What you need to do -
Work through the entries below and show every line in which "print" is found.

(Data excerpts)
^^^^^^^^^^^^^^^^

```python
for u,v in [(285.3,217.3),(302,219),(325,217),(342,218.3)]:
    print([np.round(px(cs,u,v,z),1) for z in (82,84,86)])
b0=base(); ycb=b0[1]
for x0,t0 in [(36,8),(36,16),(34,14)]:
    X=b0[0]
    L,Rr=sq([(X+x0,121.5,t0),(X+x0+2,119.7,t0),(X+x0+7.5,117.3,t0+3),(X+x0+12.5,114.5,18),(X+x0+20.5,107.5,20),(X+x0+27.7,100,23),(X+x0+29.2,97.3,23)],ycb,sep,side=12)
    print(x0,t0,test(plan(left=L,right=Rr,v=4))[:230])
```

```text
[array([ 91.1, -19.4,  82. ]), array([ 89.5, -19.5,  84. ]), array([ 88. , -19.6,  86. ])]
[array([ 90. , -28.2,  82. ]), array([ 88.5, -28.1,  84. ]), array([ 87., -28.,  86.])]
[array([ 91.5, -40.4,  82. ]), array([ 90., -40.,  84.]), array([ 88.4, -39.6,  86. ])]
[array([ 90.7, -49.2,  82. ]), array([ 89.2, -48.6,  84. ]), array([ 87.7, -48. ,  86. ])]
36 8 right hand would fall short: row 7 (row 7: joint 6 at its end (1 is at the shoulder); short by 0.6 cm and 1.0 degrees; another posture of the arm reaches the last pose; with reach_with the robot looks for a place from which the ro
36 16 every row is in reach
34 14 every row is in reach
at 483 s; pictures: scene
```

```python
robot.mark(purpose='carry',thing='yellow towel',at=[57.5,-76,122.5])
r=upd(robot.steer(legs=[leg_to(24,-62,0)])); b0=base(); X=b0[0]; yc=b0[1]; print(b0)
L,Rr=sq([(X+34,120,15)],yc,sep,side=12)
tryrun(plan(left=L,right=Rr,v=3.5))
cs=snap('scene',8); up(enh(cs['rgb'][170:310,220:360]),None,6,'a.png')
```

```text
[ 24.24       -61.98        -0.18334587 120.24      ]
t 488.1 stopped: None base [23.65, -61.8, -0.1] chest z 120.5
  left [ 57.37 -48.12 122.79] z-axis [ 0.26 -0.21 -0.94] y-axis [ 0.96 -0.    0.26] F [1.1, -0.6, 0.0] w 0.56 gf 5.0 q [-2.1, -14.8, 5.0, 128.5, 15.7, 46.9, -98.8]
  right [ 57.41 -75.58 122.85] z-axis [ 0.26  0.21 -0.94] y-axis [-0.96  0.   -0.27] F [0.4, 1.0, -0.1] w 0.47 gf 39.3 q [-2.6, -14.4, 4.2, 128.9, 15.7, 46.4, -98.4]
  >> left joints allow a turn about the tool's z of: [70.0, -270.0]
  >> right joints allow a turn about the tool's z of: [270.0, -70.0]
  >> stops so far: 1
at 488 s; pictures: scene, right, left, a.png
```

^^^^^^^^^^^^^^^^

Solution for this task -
    print([np.round(px(cs,u,v,z),1) for z in (82,84,86)])
    print(x0,t0,test(plan(left=L,right=Rr,v=4))[:230])
r=upd(robot.steer(legs=[leg_to(24,-62,0)])); b0=base(); X=b0[0]; yc=b0[1]; print(b0)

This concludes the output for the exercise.